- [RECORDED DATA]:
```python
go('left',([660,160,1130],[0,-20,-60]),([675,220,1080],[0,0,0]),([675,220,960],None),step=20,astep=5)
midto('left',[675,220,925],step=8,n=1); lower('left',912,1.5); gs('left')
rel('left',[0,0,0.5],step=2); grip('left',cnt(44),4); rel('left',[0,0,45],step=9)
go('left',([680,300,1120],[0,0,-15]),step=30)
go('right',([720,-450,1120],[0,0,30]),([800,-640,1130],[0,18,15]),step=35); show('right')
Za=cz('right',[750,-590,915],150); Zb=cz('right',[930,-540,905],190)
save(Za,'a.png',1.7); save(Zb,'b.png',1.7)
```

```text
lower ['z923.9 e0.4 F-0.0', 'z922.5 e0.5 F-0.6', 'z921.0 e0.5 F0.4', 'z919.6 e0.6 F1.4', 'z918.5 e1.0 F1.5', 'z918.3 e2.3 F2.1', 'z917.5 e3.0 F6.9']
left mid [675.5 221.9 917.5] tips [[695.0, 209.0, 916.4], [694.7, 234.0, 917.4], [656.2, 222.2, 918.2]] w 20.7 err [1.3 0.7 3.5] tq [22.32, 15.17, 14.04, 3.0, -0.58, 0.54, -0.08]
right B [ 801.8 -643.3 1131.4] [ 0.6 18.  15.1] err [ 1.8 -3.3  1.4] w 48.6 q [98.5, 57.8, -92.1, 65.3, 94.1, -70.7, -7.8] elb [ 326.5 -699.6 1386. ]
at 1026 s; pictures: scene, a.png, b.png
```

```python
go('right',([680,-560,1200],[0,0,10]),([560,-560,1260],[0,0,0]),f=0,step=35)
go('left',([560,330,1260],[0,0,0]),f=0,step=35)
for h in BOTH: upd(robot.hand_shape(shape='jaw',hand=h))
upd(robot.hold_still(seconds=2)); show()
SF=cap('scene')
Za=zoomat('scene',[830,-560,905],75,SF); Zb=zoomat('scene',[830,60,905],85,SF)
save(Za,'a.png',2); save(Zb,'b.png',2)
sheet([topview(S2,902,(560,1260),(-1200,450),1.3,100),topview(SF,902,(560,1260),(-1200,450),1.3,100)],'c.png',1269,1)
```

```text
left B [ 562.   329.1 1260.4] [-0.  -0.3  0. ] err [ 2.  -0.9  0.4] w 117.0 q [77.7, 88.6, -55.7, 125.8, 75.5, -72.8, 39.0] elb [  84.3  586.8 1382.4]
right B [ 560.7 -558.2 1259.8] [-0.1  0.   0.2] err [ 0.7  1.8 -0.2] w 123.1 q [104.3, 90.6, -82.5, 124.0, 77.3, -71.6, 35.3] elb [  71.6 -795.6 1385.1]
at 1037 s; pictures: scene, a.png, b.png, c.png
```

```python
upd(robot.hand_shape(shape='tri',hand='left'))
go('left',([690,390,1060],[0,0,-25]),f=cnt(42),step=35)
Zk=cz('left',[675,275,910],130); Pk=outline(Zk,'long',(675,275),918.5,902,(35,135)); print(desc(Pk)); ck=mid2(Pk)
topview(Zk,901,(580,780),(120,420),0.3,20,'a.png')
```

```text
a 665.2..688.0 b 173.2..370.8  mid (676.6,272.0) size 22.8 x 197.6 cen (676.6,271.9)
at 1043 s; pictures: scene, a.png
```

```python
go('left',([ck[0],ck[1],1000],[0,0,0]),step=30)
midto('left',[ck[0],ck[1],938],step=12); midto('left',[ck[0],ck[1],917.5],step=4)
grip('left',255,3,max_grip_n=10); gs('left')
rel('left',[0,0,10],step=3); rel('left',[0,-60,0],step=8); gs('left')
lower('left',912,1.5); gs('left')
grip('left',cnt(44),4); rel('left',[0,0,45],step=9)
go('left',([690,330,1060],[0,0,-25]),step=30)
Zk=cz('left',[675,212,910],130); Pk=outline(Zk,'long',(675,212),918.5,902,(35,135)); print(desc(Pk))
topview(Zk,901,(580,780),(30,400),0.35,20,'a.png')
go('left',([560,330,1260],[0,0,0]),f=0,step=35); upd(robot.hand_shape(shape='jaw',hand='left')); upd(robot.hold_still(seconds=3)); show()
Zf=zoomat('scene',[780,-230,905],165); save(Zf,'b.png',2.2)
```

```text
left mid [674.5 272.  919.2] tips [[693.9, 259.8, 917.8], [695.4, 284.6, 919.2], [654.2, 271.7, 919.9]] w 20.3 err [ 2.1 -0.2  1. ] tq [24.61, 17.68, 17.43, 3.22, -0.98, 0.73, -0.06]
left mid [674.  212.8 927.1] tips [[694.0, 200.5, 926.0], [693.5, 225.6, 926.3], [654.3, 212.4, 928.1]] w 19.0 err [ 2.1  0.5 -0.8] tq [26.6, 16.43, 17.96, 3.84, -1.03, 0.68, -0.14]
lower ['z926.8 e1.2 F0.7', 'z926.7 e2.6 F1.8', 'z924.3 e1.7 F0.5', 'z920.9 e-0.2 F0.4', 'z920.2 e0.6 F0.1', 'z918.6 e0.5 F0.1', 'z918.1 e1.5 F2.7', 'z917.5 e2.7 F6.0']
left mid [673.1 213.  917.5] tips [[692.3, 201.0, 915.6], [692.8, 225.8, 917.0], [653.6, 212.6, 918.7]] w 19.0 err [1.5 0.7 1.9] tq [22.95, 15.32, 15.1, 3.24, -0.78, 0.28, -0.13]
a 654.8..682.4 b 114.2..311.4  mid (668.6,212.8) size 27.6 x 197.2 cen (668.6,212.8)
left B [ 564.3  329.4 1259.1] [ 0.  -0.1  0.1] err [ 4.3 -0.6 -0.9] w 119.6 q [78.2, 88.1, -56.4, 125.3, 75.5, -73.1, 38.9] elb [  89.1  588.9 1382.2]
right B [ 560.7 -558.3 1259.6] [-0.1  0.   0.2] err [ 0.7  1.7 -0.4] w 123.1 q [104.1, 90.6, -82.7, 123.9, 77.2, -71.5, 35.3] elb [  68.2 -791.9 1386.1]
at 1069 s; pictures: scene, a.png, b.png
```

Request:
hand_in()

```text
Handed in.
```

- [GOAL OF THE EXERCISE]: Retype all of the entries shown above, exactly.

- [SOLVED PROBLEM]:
```python
go('left',([660,160,1130],[0,-20,-60]),([675,220,1080],[0,0,0]),([675,220,960],None),step=20,astep=5)
midto('left',[675,220,925],step=8,n=1); lower('left',912,1.5); gs('left')
rel('left',[0,0,0.5],step=2); grip('left',cnt(44),4); rel('left',[0,0,45],step=9)
go('left',([680,300,1120],[0,0,-15]),step=30)
go('right',([720,-450,1120],[0,0,30]),([800,-640,1130],[0,18,15]),step=35); show('right')
Za=cz('right',[750,-590,915],150); Zb=cz('right',[930,-540,905],190)
save(Za,'a.png',1.7); save(Zb,'b.png',1.7)
```

```text
lower ['z923.9 e0.4 F-0.0', 'z922.5 e0.5 F-0.6', 'z921.0 e0.5 F0.4', 'z919.6 e0.6 F1.4', 'z918.5 e1.0 F1.5', 'z918.3 e2.3 F2.1', 'z917.5 e3.0 F6.9']
left mid [675.5 221.9 917.5] tips [[695.0, 209.0, 916.4], [694.7, 234.0, 917.4], [656.2, 222.2, 918.2]] w 20.7 err [1.3 0.7 3.5] tq [22.32, 15.17, 14.04, 3.0, -0.58, 0.54, -0.08]
right B [ 801.8 -643.3 1131.4] [ 0.6 18.  15.1] err [ 1.8 -3.3  1.4] w 48.6 q [98.5, 57.8, -92.1, 65.3, 94.1, -70.7, -7.8] elb [ 326.5 -699.6 1386. ]
at 1026 s; pictures: scene, a.png, b.png
```

```python
go('right',([680,-560,1200],[0,0,10]),([560,-560,1260],[0,0,0]),f=0,step=35)
go('left',([560,330,1260],[0,0,0]),f=0,step=35)
for h in BOTH: upd(robot.hand_shape(shape='jaw',hand=h))
upd(robot.hold_still(seconds=2)); show()
SF=cap('scene')
Za=zoomat('scene',[830,-560,905],75,SF); Zb=zoomat('scene',[830,60,905],85,SF)
save(Za,'a.png',2); save(Zb,'b.png',2)
sheet([topview(S2,902,(560,1260),(-1200,450),1.3,100),topview(SF,902,(560,1260),(-1200,450),1.3,100)],'c.png',1269,1)
```

```text
left B [ 562.   329.1 1260.4] [-0.  -0.3  0. ] err [ 2.  -0.9  0.4] w 117.0 q [77.7, 88.6, -55.7, 125.8, 75.5, -72.8, 39.0] elb [  84.3  586.8 1382.4]
right B [ 560.7 -558.2 1259.8] [-0.1  0.   0.2] err [ 0.7  1.8 -0.2] w 123.1 q [104.3, 90.6, -82.5, 124.0, 77.3, -71.6, 35.3] elb [  71.6 -795.6 1385.1]
at 1037 s; pictures: scene, a.png, b.png, c.png
```

```python
upd(robot.hand_shape(shape='tri',hand='left'))
go('left',([690,390,1060],[0,0,-25]),f=cnt(42),step=35)
Zk=cz('left',[675,275,910],130); Pk=outline(Zk,'long',(675,275),918.5,902,(35,135)); print(desc(Pk)); ck=mid2(Pk)
topview(Zk,901,(580,780),(120,420),0.3,20,'a.png')
```

```text
a 665.2..688.0 b 173.2..370.8  mid (676.6,272.0) size 22.8 x 197.6 cen (676.6,271.9)
at 1043 s; pictures: scene, a.png
```

```python
go('left',([ck[0],ck[1],1000],[0,0,0]),step=30)
midto('left',[ck[0],ck[1],938],step=12); midto('left',[ck[0],ck[1],917.5],step=4)
grip('left',255,3,max_grip_n=10); gs('left')
rel('left',[0,0,10],step=3); rel('left',[0,-60,0],step=8); gs('left')
lower('left',912,1.5); gs('left')
grip('left',cnt(44),4); rel('left',[0,0,45],step=9)
go('left',([690,330,1060],[0,0,-25]),step=30)
Zk=cz('left',[675,212,910],130); Pk=outline(Zk,'long',(675,212),918.5,902,(35,135)); print(desc(Pk))
topview(Zk,901,(580,780),(30,400),0.35,20,'a.png')
go('left',([560,330,1260],[0,0,0]),f=0,step=35); upd(robot.hand_shape(shape='jaw',hand='left')); upd(robot.hold_still(seconds=3)); show()
Zf=zoomat('scene',[780,-230,905],165); save(Zf,'b.png',2.2)
```

```text
left mid [674.5 272.  919.2] tips [[693.9, 259.8, 917.8], [695.4, 284.6, 919.2], [654.2, 271.7, 919.9]] w 20.3 err [ 2.1 -0.2  1. ] tq [24.61, 17.68, 17.43, 3.22, -0.98, 0.73, -0.06]
left mid [674.  212.8 927.1] tips [[694.0, 200.5, 926.0], [693.5, 225.6, 926.3], [654.3, 212.4, 928.1]] w 19.0 err [ 2.1  0.5 -0.8] tq [26.6, 16.43, 17.96, 3.84, -1.03, 0.68, -0.14]
lower ['z926.8 e1.2 F0.7', 'z926.7 e2.6 F1.8', 'z924.3 e1.7 F0.5', 'z920.9 e-0.2 F0.4', 'z920.2 e0.6 F0.1', 'z918.6 e0.5 F0.1', 'z918.1 e1.5 F2.7', 'z917.5 e2.7 F6.0']
left mid [673.1 213.  917.5] tips [[692.3, 201.0, 915.6], [692.8, 225.8, 917.0], [653.6, 212.6, 918.7]] w 19.0 err [1.5 0.7 1.9] tq [22.95, 15.32, 15.1, 3.24, -0.78, 0.28, -0.13]
a 654.8..682.4 b 114.2..311.4  mid (668.6,212.8) size 27.6 x 197.2 cen (668.6,212.8)
left B [ 564.3  329.4 1259.1] [ 0.  -0.1  0.1] err [ 4.3 -0.6 -0.9] w 119.6 q [78.2, 88.1, -56.4, 125.3, 75.5, -73.1, 38.9] elb [  89.1  588.9 1382.2]
right B [ 560.7 -558.3 1259.6] [-0.1  0.   0.2] err [ 0.7  1.7 -0.4] w 123.1 q [104.1, 90.6, -82.7, 123.9, 77.2, -71.5, 35.3] elb [  68.2 -791.9 1386.1]
at 1069 s; pictures: scene, a.png, b.png
```

Request:
hand_in()

```text
Handed in.
```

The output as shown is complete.